Теперь уже молчали мы. Тихо было в нашем классе. Только из коридора да из-за стенок слышались возбужденные голоса.

* * *

После школы я не помчался к Вадьке, он ведь теперь не пропускал уроков, да и разве может хоть кто-нибудь усидеть дома в такой день?

В общем, я пришел к ним в сумерки.

Коммунальный трехэтажный дом, где они жили, походил на корабль: все окна светились разным цветом – это уж зависело от штор. И хотя никакого шума и гама не слышалось, было и так понятно, что за цветными окнами люди празднуют победу. Может, кто-нибудь и с вином, повзаправдашнему, но большинство – чаем послаще или картошкой, по сегодняшнему случаю не просто вареной, а жареной. Да что там! Без вина все были пьяны радостью!

В тесном пространстве под лестницей ко мне прикоснулся страх своей ледяной рукой! Еще бы! Дверь в комнату, где жили Вадим и Марья, была приоткрыта на целую ладонь, и в комнате не горел свет. Сначала у меня в голове мелькнуло, будто комнату очистили воры. Где у них совесть, в праздник-то…

Но тут я почувствовал, как в приоткрытую дверь бьет темный луч.

Будто там, в комнате, жарко печет черное солнце и вот его лучи пробиваются в щель, проникают под лестницу. Ничего, что его не видно, это странное солнце. Зато слышно, зато его чувствуешь всей кожей, словно дыхание страшного и большого зверя.

Я потянул на себя дверную ручку. Протяжно, будто плача, заскрипели петли.

В сумерках я разглядел, что Марья лежит на кровати одетая и в ботинках. А Вадим сидит на стуле возле холодной «буржуйки».

Я хотел сказать, что это великий грех – сумерничать в такой вечер, хотел было отыскать выключатель и щелкнуть им, чтобы исчезло, истаяло странное черное солнце, ведь с ним справится и обычная электрическая лампочка. Но что-то удержало меня включить свет, заговорить громким голосом, схватить сзади Вадима, чтобы он шевельнулся, ожил в этом мраке.

Я прошел в комнату и увидел, что Марья лежит с закрытыми глазами. «Неужели спит?» – поразился я. И опросил Вадима:

– Что случилось?

Он сидел перед «буржуйкой», зажав ладони коленями, и лицо его показалось мне незнакомым. Какие-то перемены произошли в этом лице. Оно заострилось, чуточку усохло, по-детски пухлые губы вытянулись горькими ниточками. Но главное – глаза! Они стали больше. И как будто видели что-то страшное.

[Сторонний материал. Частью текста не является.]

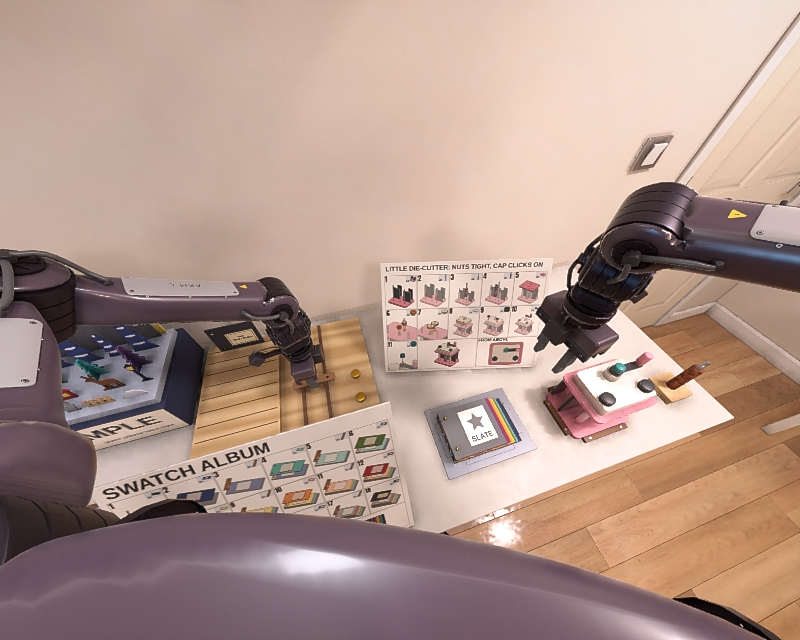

Вадим задумался и даже не шелохнулся, когда я вошел, покрутился перед ним и уставился ему в глаза.

– Что случилось? – повторил я, даже не предполагая того, что может ответить Вадька.

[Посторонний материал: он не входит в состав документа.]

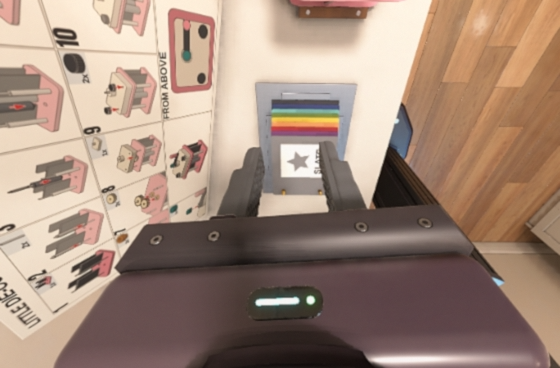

А он смотрел, задумавшись, на меня, вернее, смотрел сквозь меня и проговорил похудевшими, деревянными губами:

– Мама умерла.

Я хотел рассмеяться, крикнуть: мол, что за шутки! Но разве бы стал Вадька… Значит, это правда… Как же так?

Я вспомнил, что за день сегодня, и содрогнулся. Ведь конец войне, великий праздник! И разве возможно, чтобы в праздник, чтобы такое случилось именно в праздник…

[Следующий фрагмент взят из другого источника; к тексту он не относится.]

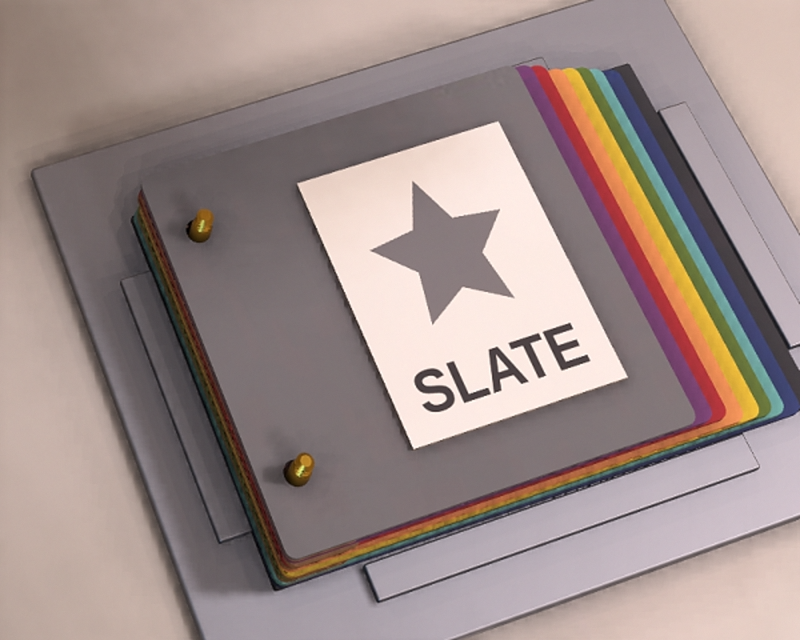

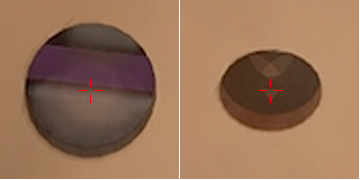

– Сегодня? – спросил я, все не веря. Ведь мама, моя мама, на которую можно всегда положиться, просила передать Вадику и Маше, будто дела в больнице идут на поправку.

А вышло…

– Уже несколько дней… Ее похоронили без нас…

Он говорил неживым голосом, мой Вадим. И я просто физически ощущал, как с каждым его словом между нами раскрывается черная вода.

Все шире и шире.

Будто он и Марья на маленьком плоту своей комнаты отплывают от берега, где стою я, лопоухий маленький пацан.

Я знаю: еще немного, и черная быстрая вода подхватит плот, и черное солнце, которое уже горит не видимым, а только ощущаемым теплом, светит нестойкому плоту, провожает его в неясный путь.

– Что же дальше? – едва слышно опросил я Вадьку.

Он слабо шевельнулся.

– В детдом, – ответил он. И первый раз, пока мы говорили, он моргнул. Посмотрел на меня осмысленным взглядом.

И вдруг он сказал…

И вдруг он сказал такое, что я никогда забыть не смогу.

– Знаешь, – сказал великий и непонятный человек Вадька, – ты бы шел отсюда. А то есть примета. – Он помялся. – Кто рядом с бедой ходит, может ее задеть, заразиться. А у тебя батя на фронте!

– Но ведь война кончилась, – выдохнул я.

– Мало ли что! – сказал Вадим. – Война кончилась, а видишь, как бывает. Иди!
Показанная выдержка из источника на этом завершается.